Esistono molte giornate indette dalla Chiesa, dalla giornata del malato, a quella della pace o delle missioni e via discorrendo. Ma Francesco sceglie il giorno dei poveri come ultimo gesto a sigillo della misericordia di Dio che si rende visibile nei poveri, nella loro povertà sfigurata, nelle loro singole storie di difficoltà, nel loro rappresentare il mistero di Cristo. La povertà non è un concetto astratto, ma è fatto da realtà concrete che si esplicano nei temi delle singole giornate, anno per anno, a partire dalla prima che prende spunto dalla prima lettera di Giovanni: “Non amiamo a parole, ma con i fatti”. Fino ad arrivare all’ultima giornata, quella del 2022, che richiama la lettera di Paolo ai Corinzi, “Gesù Cristo si è fatto povero per voi”, in cui l’apostolo di Tarso si rivolge ai primi cristiani di Corinto, per dare fondamento al loro impegno di solidarietà con i fratelli bisognosi. La Giornata mondiale dei poveri è quindi una sana provocazione che ci aiuta a riflettere sul nostro stile di vita e sulle tante povertà del momento presente.

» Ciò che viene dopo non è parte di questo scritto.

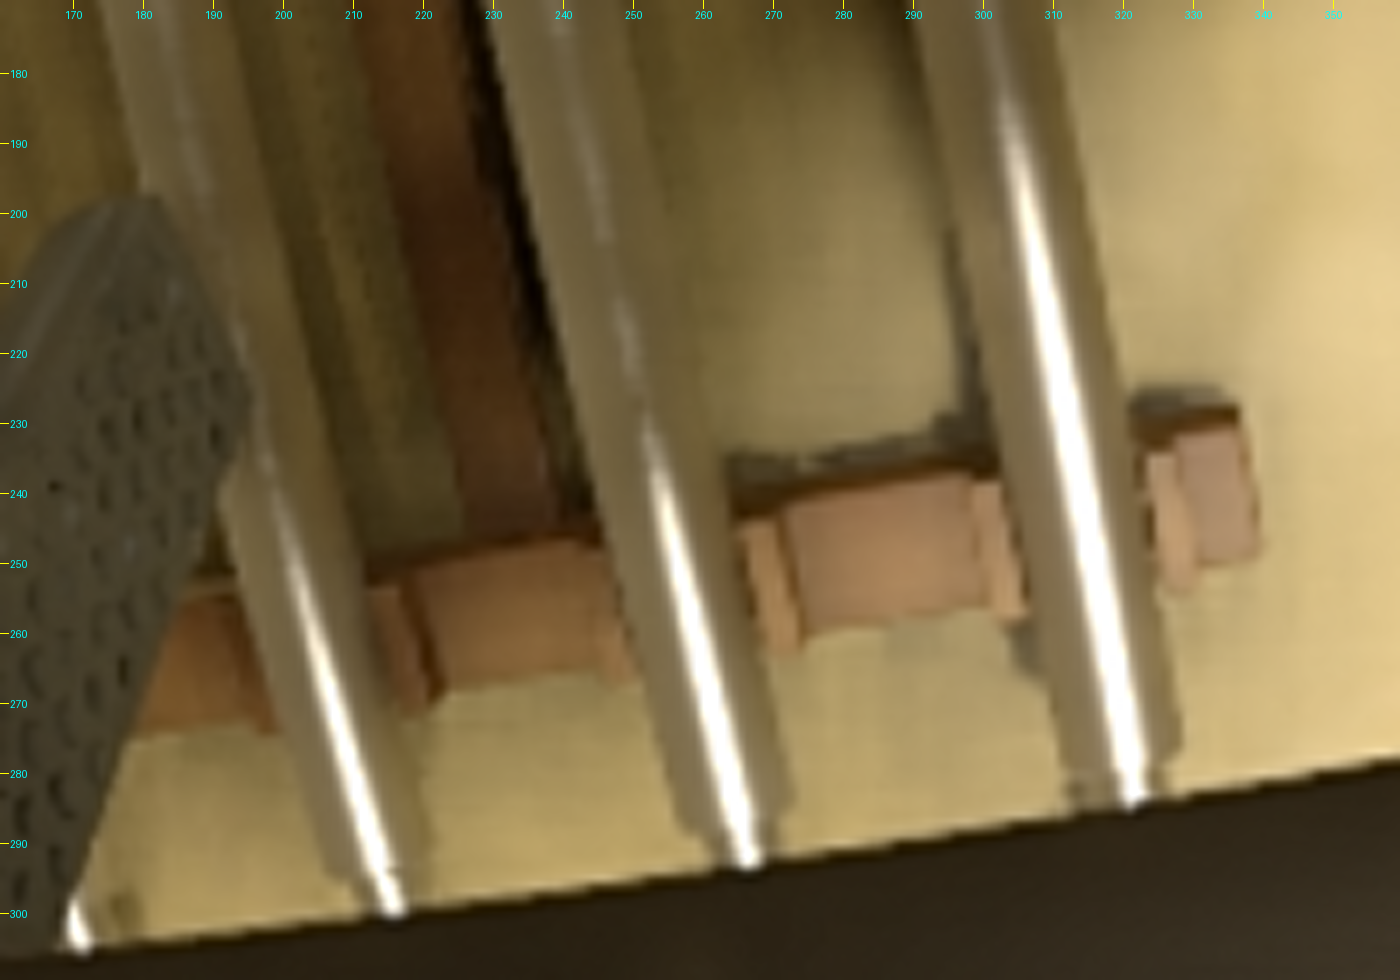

Come ha evidenziato l’ultimo Rapporto Caritas su Povertà ed Esclusione Sociale – “L’anello debole” – non esiste una povertà con forma e aspetto univoci, ma la povertà ha mille volti e mille cause. E in questi tempi stiamo vivendo una povertà acuita da una pandemia che ha ferito l’Italia e il mondo intero. Una povertà aggravata anche dalla guerra in Ucraina, alle porte d’Europa, che continua a causare morte e distruzione a un intero popolo e i cui effetti hanno ripercussioni critiche sui vissuti quotidiani di milioni di persone, a livello mondiale. Ma ci sono anche altre povertà, come quella causata da ingiustizie globali che affamano l’Africa e i suoi popoli o quella legata a calamità naturali, come i terremoti che hanno ferito una Turchia afflitta da tempi difficili e una Siria piagata da 12 anni conflitto.
Proprio perché la povertà assume molti volti è importante considerare i due aspetti principali sottolineati da Francesco nell’ultima giornata dei poveri: la povertà che uccide figlia dell’ingiustizia, dello sfruttamento, della violenza e della distribuzione ingiusta delle risorse. È la povertà “disperata, priva di futuro, perché imposta dalla cultura dello scarto che non concede prospettive né vie d’uscita”. E infine la povertà che libera, forte di un amore vicendevole che ci fa “portare i pesi gli uni degli altri, così che nessuno sia abbandonato o escluso”. Come Caritas abbracciamo quest’ultima povertà che muove dall’amore ed è in grado di creare relazione a partire dalla messa in pratica dei tre verbi che vivificano l’azione della Caritas: Ascoltare, osservare, discernere. Tre verbi, come tre sono le vie della carità, indicate da papa Bergoglio, in occasione del 50esimo anniversario di fondazione della Caritas Italiana: la via degli ultimi, del Vangelo, della creatività.
Ripartiamo insieme dagli “ultimi” – i poveri appunto –, i “primi” destinatari dell’amore rivoluzionario del messaggio di Cristo, e apriamo nelle nostre comunità cammini nuovi perché proprio loro possano diventare i protagonisti del cambiamento.